Après les règlements de compte avec les collaborateurs, l’euphorie retombe en 1944. Le lectorat se lasse des querelles partisanes, largement alimentées par la presse, il souhaite désormais une autre information plus diversifiée. Les journaux qui se vendent, les stations qu’on écoute misent sur la plus large diversité de l’information et attirent les lecteurs ou les audimateurs par des pages ou des programmes ludiques. Informer, cultiver, divertir devient la ligne de conduite des médias. C’est ainsi que la télévision forge les instruments qui, dans la décennie suivante la transformeront en grand média populaire.

Les transformations socio-économiques des années 1960 bouleversent à nouveau les médias. Le développement des grandes surfaces assure la démocratisation de la consommation. Ils prétendent lutter contre la vie chère et permettre à tous d’avoir accès aux produits jusque là réservés aux élites sociales. En aval, les médias, secteur public en tête, forgent des programmes qui affichent leur volonté de s’adresser à tous. Alors, les bons médias ne sont pas forcément ceux qui véhiculent un message, mais ceux qui savent attirer l’œil sur des produits consommables.

Le lecteur marque une distance avec la presse qui s’accentue au fils des ans : seuls quatre Français sur dix achètent un quotidiens tous les jours en 1988.

L’information laisse place à la communication.

« Condition de toute vie sociale, la communication de masse suppose la mise en commun de l’information, l’échange de messages significatifs, transmis à l’aide de mots ou de signes visuels, par le texte, la parole ou l’image. Les premiers théoriciens américains de la communication y voient, dans le monde des années 1940-1950, déchiré par les guerres et les totalitarismes, le fondement essentiel de la compréhension mutuelle entre les peuples, et la source primordiale du cheminement de l’humanité vers le progrès. » Lourdement chargée d’idéologie, la communication rejoint l’idéal démocratique de la libre expression et de la diffusion universelle du savoir. On ne cherche plus seulement à délivrer un message mais on désire aussi séduire les opinions, pour mieux conquérir leur confiance. « La communication parle à la fois à la raison et à l’affect : elle joue sur la crédibilité et la cohérence du message, et, en même temps, sur les sympathies et l’adhésion instinctive des publics pour celui qui l’émet. »

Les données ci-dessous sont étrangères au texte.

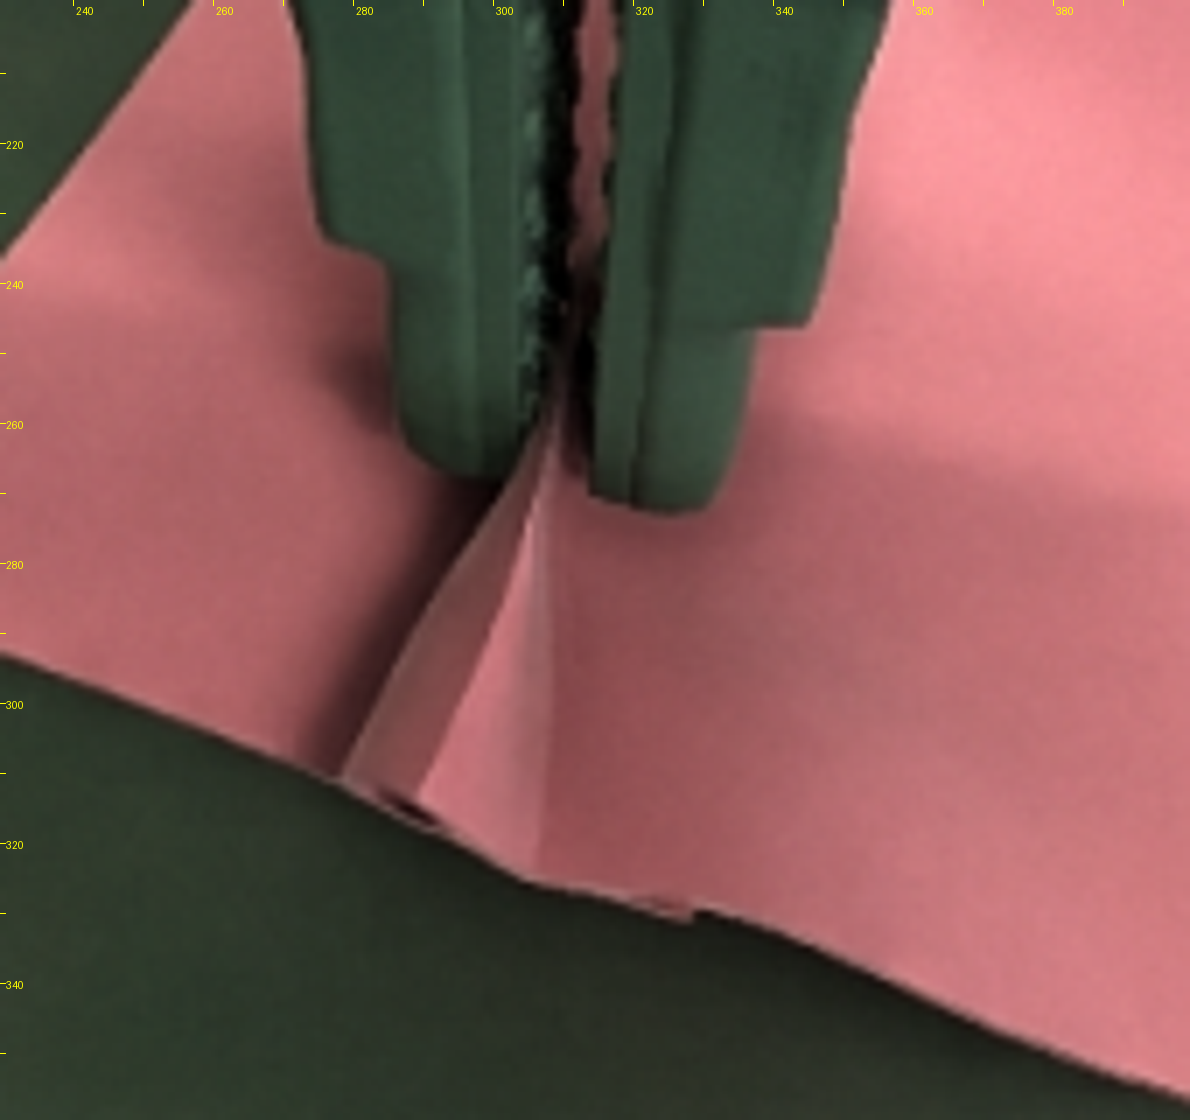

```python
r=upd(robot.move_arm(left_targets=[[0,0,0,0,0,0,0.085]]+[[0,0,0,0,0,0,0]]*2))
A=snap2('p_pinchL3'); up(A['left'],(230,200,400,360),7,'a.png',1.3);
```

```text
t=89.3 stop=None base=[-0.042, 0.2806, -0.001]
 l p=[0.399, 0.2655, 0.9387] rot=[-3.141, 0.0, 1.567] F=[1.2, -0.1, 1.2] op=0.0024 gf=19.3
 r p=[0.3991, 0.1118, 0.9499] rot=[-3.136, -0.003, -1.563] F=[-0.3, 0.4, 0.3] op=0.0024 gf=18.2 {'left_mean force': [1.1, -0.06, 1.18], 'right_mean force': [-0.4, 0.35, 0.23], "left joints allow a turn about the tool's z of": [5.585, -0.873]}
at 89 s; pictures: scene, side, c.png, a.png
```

1980, nouveau tournant. Nous entrons dans la société de l’information. L’opinion prend conscience de la surabondance de l’information et de ses dangers. Les médias perdent le contrôle de l’information en même temps que leur crédit. L’information se dégrade. La « marchandisation » et la commercialisation de la nouvelle est en cause.

La presse people fait son entrée début 1990, avec succès. Les notions de brièveté et d’instantanéité se sont peu à peu substituées à celle de vitesse. Aussi, il ne suffit plus d’évoquer un événement, il faut désormais le vivre en direct. « L’image télévisée à la fois devient l’instrument d’explication de l’information, et transforme le téléspectateur en témoin, voire, par effet d’identification, en acteur de l’événement ». L’avènement du numérique ne fera qu’accentuer cette tendance.

« Les Français auraient-ils les médias qu’ils méritent ? »

planVous l’aurez compris, j’ai choisi d’orienter mes recherches vers ce vaste monde des médias. Cette première lecture m’a permis d’en appréhender les évolutions, les fluctuations, les changements tout au long de l’Histoire française depuis la Grande Guerre.